Oltre all’Iran, all’inflazione e ai tribunali, nelle ultime settimane il presidente Donald Trump sta combattendo una guerra persa contro un altro avversario: le alghe dello stagno.

Nell’ambito del suo più ampio tentativo di “abbellire” Washington, DC, in vista del rapido avvicinarsi del 250° compleanno della nazione, Trump voleva mettere in ordine la Reflecting Pool del Lincoln Memorial e darle una tinta “blu come la bandiera americana”. La piscina da 6,5 milioni di galloni fu prosciugata, rivestita con un rivestimento blu e riempita di nuovo — a un costo di oltre 16 milioni di dollari.

Finora quell’iniziativa sembra aver avuto l’effetto contrario.

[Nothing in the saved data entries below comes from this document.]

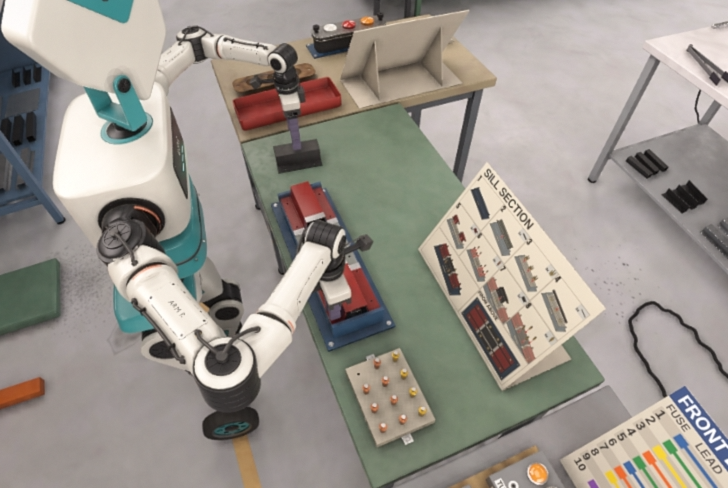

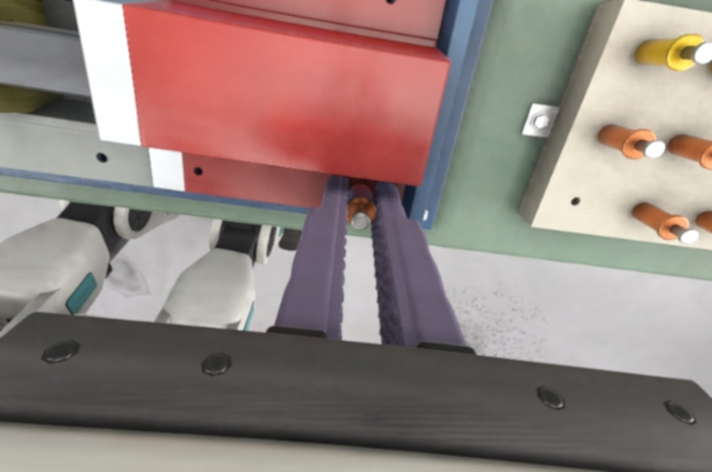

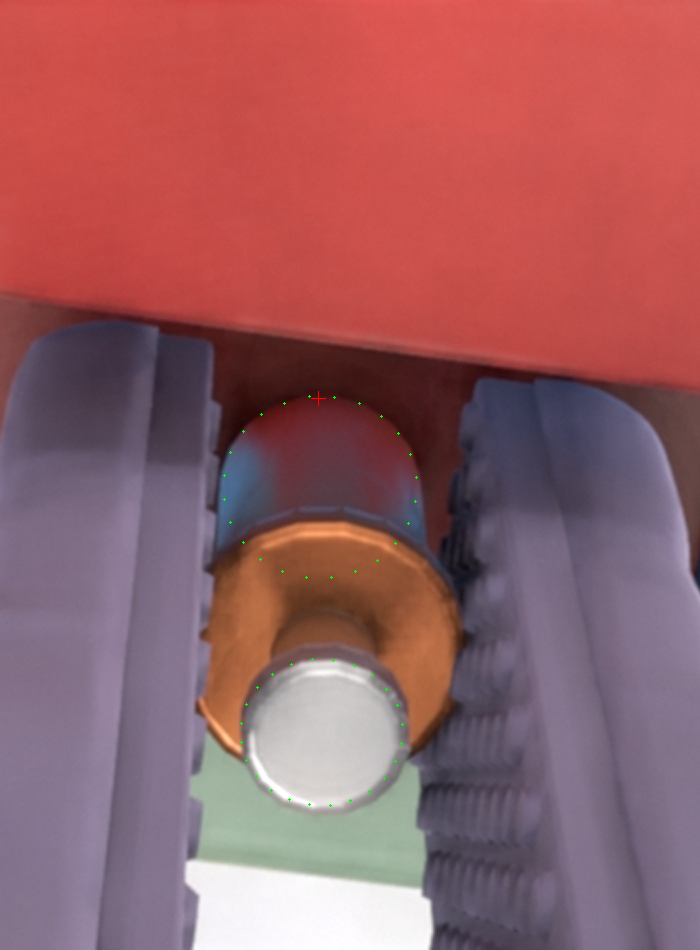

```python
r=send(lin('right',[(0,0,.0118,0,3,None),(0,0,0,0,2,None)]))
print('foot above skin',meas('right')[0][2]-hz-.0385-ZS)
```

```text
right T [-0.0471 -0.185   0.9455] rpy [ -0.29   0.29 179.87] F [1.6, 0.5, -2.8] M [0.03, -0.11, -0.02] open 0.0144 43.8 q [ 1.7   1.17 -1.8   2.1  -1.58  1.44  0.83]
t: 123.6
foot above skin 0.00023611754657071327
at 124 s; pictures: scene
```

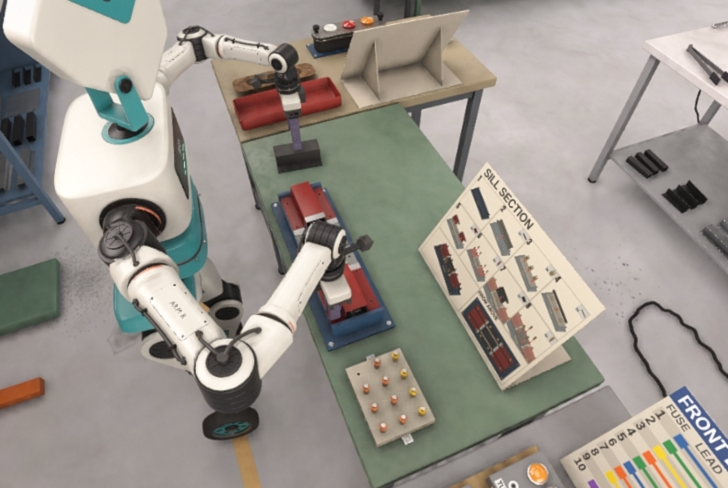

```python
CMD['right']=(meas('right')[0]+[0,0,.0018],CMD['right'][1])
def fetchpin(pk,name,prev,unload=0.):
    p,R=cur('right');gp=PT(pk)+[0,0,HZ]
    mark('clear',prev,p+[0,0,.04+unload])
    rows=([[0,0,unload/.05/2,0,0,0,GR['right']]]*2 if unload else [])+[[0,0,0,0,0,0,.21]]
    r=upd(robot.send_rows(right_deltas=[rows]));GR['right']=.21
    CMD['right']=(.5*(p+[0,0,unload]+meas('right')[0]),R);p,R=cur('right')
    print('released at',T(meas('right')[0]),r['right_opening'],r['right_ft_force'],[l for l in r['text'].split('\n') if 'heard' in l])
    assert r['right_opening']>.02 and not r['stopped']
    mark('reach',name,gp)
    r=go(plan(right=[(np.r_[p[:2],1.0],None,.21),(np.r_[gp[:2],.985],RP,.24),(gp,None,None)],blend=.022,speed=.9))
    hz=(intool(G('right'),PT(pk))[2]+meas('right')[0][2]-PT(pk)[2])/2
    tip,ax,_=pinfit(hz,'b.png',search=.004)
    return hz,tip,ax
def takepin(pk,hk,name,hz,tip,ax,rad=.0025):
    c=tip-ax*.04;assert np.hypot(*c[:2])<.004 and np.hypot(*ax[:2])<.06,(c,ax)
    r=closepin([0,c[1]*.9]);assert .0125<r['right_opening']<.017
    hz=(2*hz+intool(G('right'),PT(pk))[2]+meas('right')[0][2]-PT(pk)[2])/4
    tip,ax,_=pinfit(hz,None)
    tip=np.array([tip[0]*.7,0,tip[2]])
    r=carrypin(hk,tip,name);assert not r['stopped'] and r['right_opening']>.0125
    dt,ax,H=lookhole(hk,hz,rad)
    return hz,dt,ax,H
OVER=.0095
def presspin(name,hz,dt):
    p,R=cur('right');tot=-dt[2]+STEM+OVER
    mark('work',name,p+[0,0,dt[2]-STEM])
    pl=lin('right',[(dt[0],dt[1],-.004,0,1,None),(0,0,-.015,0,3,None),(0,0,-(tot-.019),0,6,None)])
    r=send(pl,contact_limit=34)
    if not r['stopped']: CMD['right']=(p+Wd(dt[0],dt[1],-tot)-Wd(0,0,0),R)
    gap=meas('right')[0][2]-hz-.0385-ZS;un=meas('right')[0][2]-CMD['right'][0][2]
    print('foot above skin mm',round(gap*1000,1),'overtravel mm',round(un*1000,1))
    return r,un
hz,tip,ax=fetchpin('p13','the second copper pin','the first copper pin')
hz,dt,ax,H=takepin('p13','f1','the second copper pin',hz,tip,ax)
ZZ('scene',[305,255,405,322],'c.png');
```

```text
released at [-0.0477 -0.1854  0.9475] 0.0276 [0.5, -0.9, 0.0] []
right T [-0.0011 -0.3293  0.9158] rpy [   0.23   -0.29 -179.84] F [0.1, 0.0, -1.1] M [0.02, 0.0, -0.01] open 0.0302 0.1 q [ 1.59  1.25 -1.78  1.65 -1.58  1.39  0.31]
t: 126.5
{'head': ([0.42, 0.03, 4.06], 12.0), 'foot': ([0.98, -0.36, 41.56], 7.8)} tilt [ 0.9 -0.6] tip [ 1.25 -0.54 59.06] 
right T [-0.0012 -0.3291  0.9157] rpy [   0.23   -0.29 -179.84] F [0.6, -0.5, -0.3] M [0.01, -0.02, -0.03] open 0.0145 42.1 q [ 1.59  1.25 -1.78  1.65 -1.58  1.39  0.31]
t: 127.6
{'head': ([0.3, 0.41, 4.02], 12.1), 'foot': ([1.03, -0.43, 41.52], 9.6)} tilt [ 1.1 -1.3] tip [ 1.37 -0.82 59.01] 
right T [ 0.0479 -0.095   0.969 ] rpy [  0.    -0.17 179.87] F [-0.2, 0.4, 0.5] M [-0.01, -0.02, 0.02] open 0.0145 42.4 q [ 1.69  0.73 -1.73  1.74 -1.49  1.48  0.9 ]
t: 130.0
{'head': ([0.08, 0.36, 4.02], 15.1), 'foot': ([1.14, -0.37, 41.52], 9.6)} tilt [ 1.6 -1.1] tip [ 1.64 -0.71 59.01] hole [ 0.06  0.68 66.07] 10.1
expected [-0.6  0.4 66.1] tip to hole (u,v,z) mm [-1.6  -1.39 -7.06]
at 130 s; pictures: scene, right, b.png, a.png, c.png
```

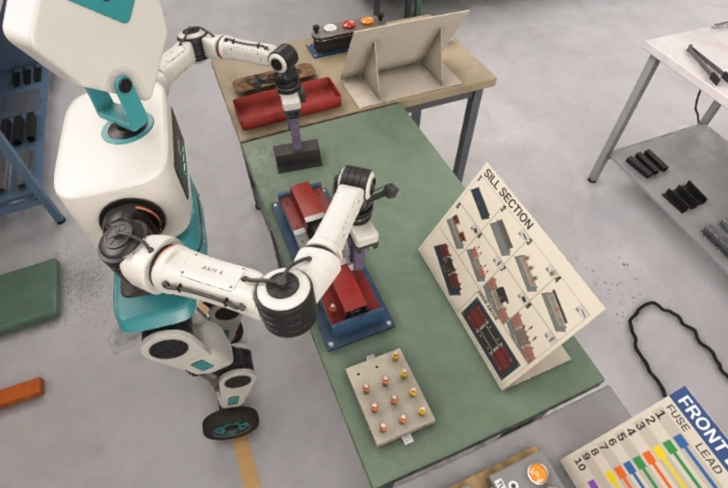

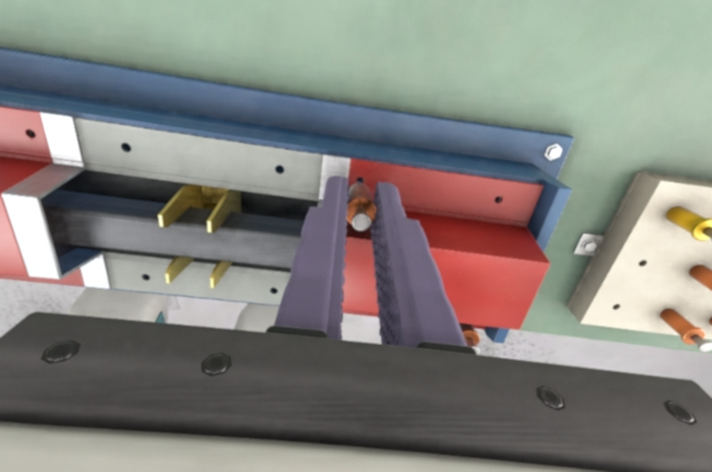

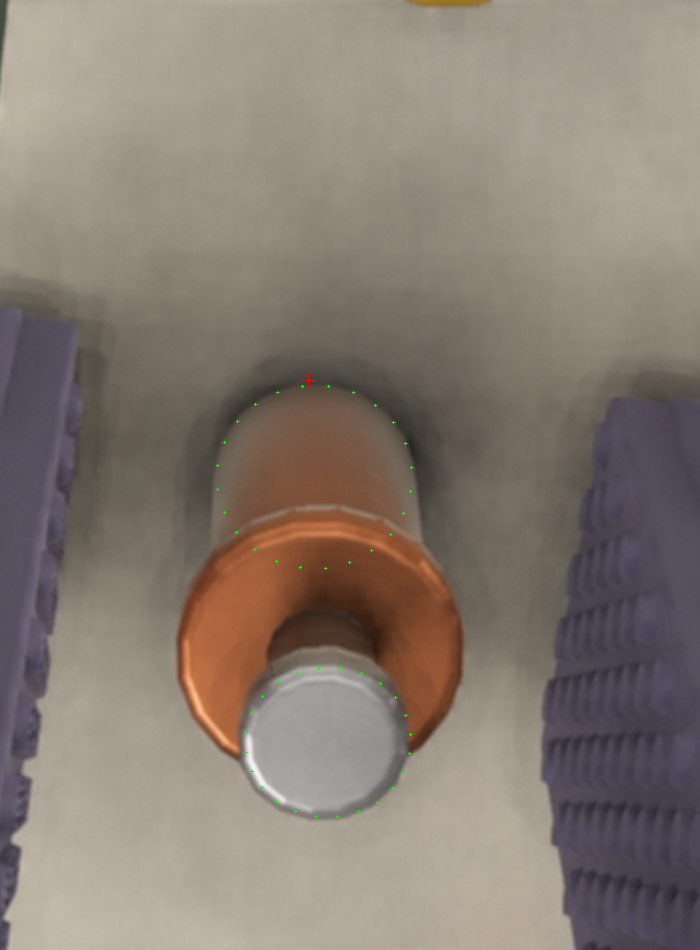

Poco dopo che la piscina fu riempita all’inizio di questo mese, le alghe iniziarono a diffondersi nell’acqua, rendendola melmosa. Il rivestimento blu ha cominciato a sfaldarsi. E anche dopo che i funzionari federali hanno versato bottiglie di perossido di idrogeno, l’esplosione di alghe persisteva.

Riuscirà il presidente a liberare la piscina dall’alga entro il 4 luglio? Diversi scienziati con cui ho parlato erano scettici sull’idea di sterminare questo microorganismo. E se l’acqua dovesse presto apparire più pulita, dicono che è solo una questione di tempo prima che le alghe ritornino.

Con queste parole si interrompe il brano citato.